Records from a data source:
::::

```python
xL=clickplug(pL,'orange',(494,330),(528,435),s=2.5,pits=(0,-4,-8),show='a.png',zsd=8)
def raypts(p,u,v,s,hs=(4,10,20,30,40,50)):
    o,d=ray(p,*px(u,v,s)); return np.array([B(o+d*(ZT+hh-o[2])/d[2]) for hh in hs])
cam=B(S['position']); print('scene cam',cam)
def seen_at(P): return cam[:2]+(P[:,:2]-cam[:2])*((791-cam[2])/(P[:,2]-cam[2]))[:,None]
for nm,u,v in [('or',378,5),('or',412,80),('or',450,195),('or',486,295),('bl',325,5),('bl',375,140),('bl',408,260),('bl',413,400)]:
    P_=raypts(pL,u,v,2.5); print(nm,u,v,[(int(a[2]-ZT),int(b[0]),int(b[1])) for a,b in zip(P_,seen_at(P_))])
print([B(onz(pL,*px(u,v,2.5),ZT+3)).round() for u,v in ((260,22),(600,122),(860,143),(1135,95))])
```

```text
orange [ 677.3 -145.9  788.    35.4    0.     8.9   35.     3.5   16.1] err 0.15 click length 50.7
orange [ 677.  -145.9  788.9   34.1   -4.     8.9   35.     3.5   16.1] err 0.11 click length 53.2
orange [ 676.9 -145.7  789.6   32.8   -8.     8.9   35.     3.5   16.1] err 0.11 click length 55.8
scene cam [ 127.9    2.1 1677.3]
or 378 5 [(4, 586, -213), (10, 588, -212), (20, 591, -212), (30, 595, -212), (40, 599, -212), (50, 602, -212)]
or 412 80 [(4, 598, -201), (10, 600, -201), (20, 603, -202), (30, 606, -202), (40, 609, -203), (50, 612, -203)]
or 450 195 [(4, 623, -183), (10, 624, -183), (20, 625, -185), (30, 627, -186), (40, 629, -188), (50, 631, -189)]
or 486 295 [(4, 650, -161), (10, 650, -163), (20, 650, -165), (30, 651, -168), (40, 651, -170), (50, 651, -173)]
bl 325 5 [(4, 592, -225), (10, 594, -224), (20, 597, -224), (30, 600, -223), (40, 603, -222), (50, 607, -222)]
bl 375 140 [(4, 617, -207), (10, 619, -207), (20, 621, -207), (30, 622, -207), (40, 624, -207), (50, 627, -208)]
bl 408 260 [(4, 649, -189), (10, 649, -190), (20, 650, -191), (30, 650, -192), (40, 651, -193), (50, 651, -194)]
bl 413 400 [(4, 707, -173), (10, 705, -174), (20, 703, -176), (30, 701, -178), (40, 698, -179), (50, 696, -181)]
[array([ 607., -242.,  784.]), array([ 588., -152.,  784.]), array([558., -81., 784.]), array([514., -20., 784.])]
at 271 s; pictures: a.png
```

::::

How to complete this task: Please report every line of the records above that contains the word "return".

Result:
    o,d=ray(p,*px(u,v,s)); return np.array([B(o+d*(ZT+hh-o[2])/d[2]) for hh in hs])
def seen_at(P): return cam[:2]+(P[:,:2]-cam[:2])*((791-cam[2])/(P[:,2]-cam[2]))[:,None]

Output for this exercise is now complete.